レセナは思わずロザリロンドを見上げた。猫の瞳には、いままでレセナを責めていた色はもうなかった。
「やっとその気になったか」
ロザリロンドの声に、これまで聞いたことのない響き。承認と僅かな満足。
「悪くない。それがお前の本懐か」
レセナが小さく頷く。ロザリロンドの言葉が、不思議と心を軽くした。
ヴォルトが静かに口を開く。
「レナが自分で決めたことなら、俺は何も言わない」
彼の声には、妹の成長への驚きと、危険への不安が混じっていた。
「ただし、一人で背負うな。俺も一緒だ」
レセナがヴォルトを見やる。彼のまっすぐな視線が、どうしてか照れ臭かった。それでも、夜は深く、時間は刻一刻と過ぎている。
「ありがとう、ヴォルト。
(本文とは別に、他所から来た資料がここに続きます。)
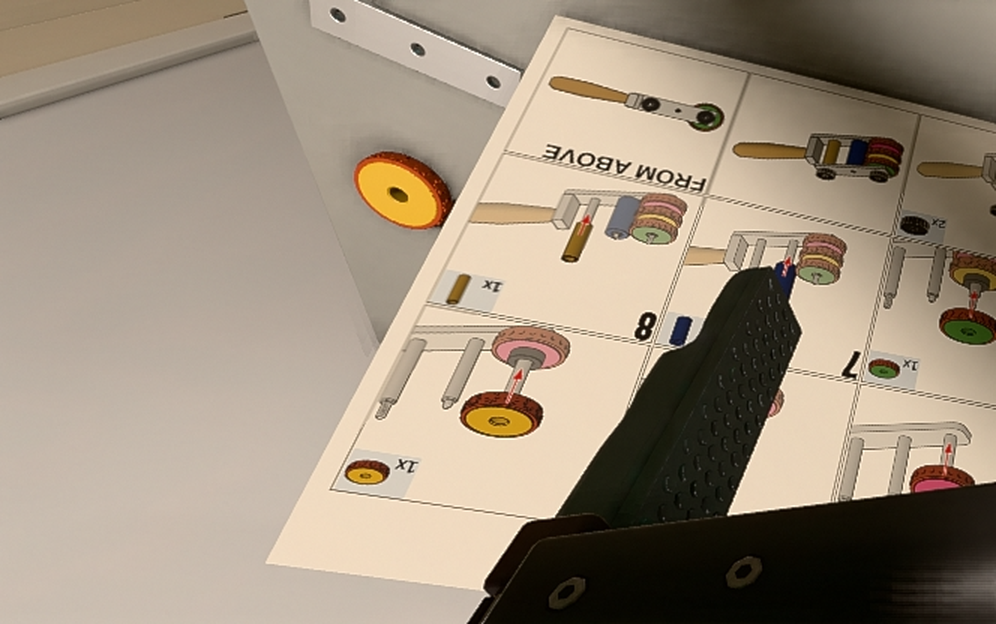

でも今は――」
「その通りだ」
ロザリロンドが遮る
「猶予はない。神天院に急報を送る必要がある」
炎の修道女が指示を出していく。
「公安、レセナの事情はいまは忘れろ。お前は公安筋から情報をあげろ。私は神天院に大至急連絡する」
ミハエルが立ち上がり、外套を羽織る。
「分かりました。私の部下が外で待機しています。合流して本部に報告します」
レセナがミハエルに声を投げる。
「気をつけてね。敵はまだ街にいるだろうから」
「ご心配なく」
ミハエルが皮肉めいた笑みを浮かべる。
「公安を舐めてもらっては困りますよ」
扉に手を掛けたミハエルが振り返る。
「一時間後に再度合流しましょう。それまでに本部から何か引き出してみましょう」
ミハエルが扉に向かいかけて振り返る。
「レセナさん、あなたのことはいまは伏せておきます。ですが、頼りにさせてもらいます」
扉が静かに閉まる。階下で宿の主人と短く言葉を交わす声が聞こえ、それも遠ざかっていった。